How to diagonalize a functor

Diagonalization is incredibly important in every field of mathematics. I am a representation theorist, so I will start by motivating the uses of diagonalization in representation theory. Then comes a brief introduction to categorical representation theory, which attempts to lift ideas about (linear transformations acting on vectors in a vector space) to (functors acting on objects in a category). This will be used to motivate and set expectations for a new construction: categorical diagonalization. Suppose you have an operator f whose minimal polynomial factors into linear terms, with distinct roots k0, k1, through kr. Then the projection pi to the (ki)-th eigenspace can be described as a polynomial in f, using a technique known as Lagrange interpolation. These idempotents equip the vector space with a decomposition into eigenspaces. We think of the process of finding a complete family of orthogonal idempotents {pi} as the diagonalization of f. Here is categorical diagonalization: given a functor F with some additional data (akin to the collection of scalars), we construct idempotent functors Pi. These can be used to equip the category with a filtration whose subquotients are eigencategories. This is all joint work with Matt Hogancamp.

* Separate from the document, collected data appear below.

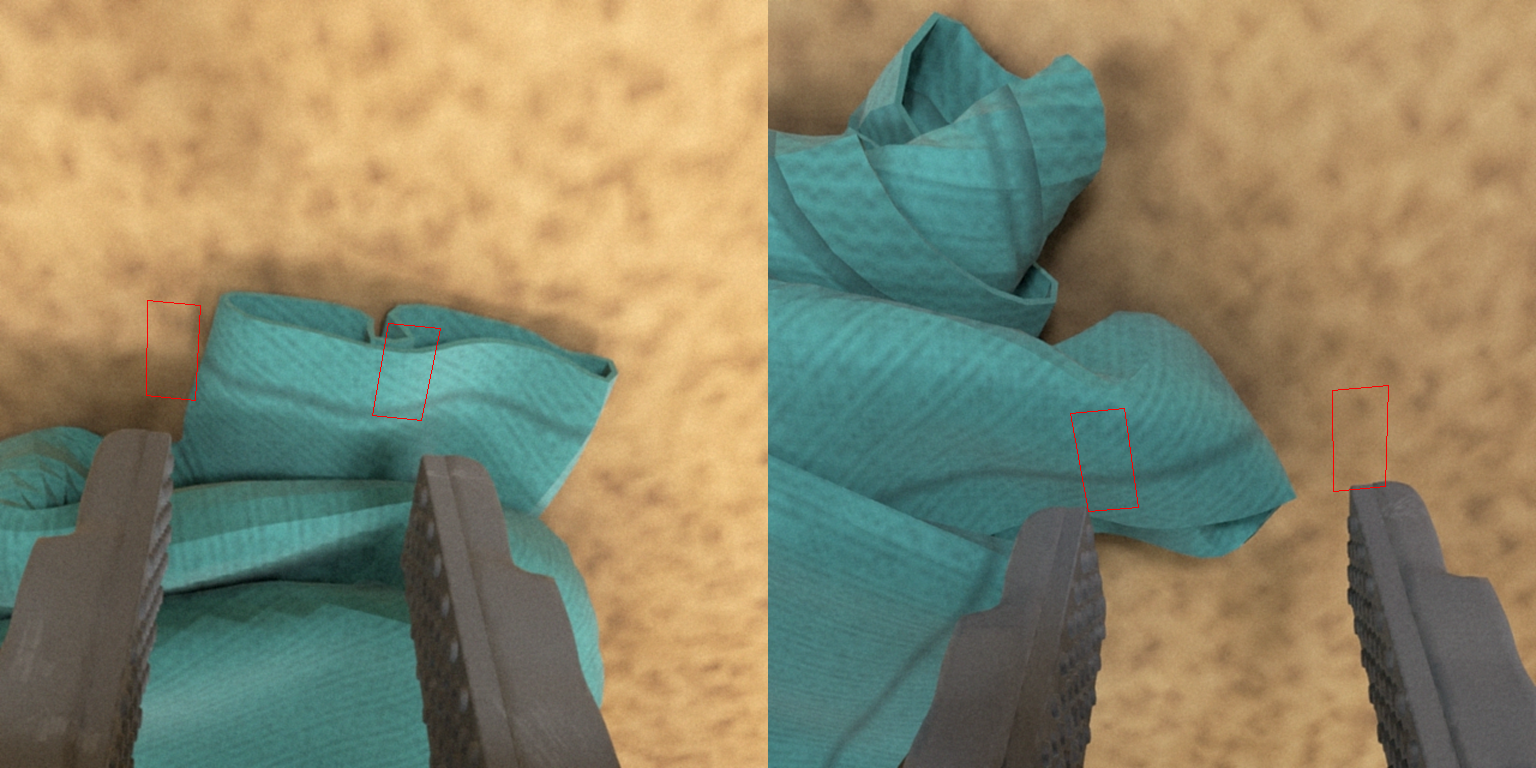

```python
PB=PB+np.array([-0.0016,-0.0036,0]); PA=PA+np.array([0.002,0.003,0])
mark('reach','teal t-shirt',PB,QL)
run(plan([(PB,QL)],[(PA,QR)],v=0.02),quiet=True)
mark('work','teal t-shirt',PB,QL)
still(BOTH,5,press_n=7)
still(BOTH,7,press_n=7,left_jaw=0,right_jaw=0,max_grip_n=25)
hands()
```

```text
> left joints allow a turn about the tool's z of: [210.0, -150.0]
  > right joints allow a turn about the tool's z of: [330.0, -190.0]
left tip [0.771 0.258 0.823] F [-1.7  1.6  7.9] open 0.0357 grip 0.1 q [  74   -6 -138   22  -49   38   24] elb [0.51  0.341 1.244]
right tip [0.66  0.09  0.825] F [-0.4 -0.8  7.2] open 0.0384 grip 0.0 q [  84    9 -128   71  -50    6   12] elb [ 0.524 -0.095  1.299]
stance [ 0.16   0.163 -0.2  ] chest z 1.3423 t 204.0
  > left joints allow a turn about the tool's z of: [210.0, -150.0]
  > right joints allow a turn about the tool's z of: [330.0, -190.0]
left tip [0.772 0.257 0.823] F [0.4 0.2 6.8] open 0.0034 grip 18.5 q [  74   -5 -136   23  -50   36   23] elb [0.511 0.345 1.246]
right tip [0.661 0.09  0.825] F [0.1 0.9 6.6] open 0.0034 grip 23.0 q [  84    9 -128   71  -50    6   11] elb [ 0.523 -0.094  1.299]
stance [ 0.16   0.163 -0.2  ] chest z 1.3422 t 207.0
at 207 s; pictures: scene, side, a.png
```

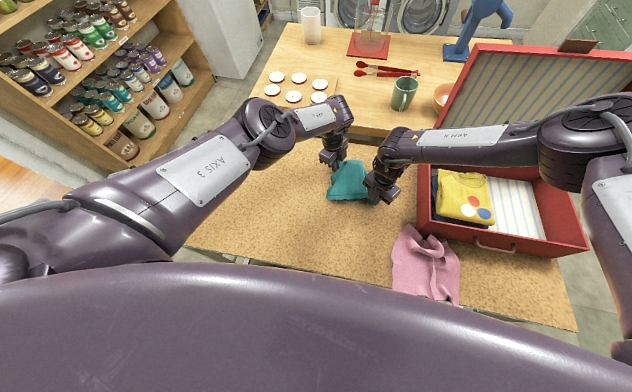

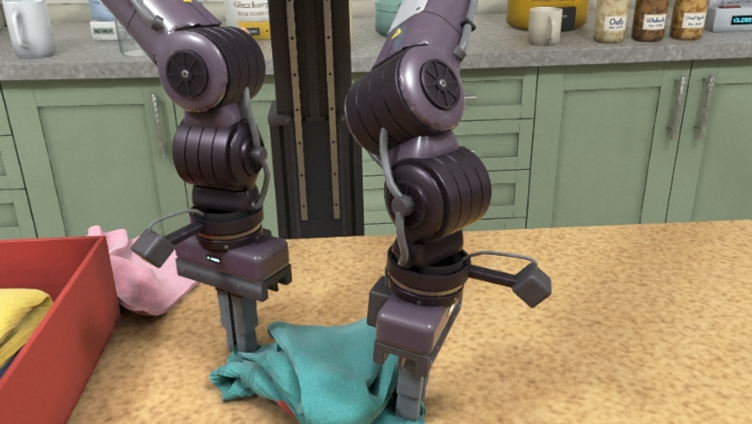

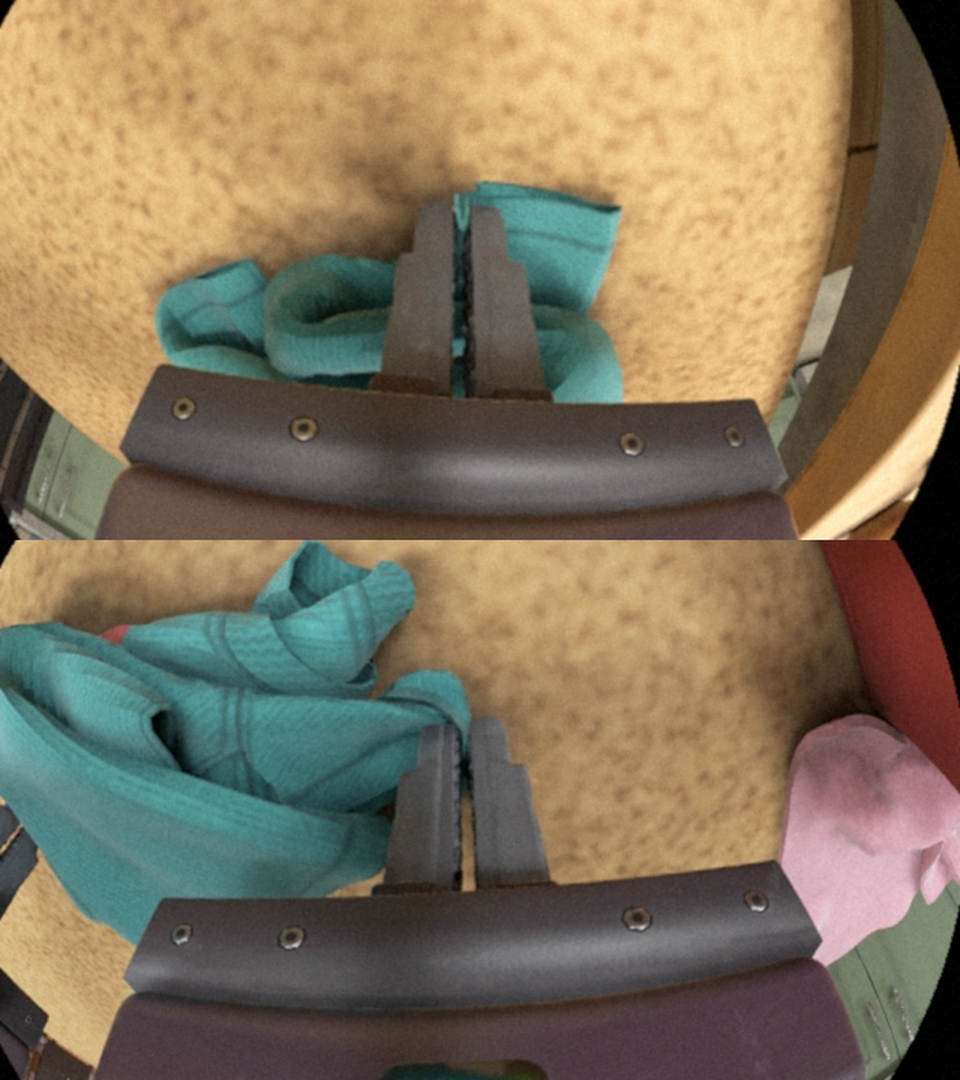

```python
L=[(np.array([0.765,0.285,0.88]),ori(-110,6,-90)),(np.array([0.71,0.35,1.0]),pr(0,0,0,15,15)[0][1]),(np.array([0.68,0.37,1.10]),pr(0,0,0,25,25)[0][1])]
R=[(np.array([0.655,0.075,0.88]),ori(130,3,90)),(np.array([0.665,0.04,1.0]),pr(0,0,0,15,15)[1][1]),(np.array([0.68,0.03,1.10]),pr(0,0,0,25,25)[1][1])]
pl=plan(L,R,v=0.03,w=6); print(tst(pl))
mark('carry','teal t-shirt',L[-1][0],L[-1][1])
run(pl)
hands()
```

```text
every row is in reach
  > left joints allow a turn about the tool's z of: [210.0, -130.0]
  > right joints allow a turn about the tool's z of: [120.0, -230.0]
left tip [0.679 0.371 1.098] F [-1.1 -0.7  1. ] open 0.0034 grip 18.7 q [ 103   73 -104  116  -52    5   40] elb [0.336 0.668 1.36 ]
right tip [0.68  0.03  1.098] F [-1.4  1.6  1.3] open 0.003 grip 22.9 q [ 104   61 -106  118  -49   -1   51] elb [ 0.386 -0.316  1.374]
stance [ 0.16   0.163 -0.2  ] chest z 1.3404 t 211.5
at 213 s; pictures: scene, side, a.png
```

The goal of this talk is not to explain all the details of this construction, but to outline a lot of the key ideas, and give the flavor of the field. We will follow a running example involving modules over the group algebra A of the group of size 2, that is A=Z[x]/(x2−1). If you know what a short exact sequence of A-modules is, you should have all the needed prerequisites for this talk. It also helps to know what a complex of A-modules is, and a homotopy equivalence of such complexes. (If you know about coherent sheaves on projective space, then you'll have a lot of fun ignoring my lecture and thinking about how to diagonalize O(1); this is one topic in a beautiful paper by Gorsky-Negut-Rasmussen.)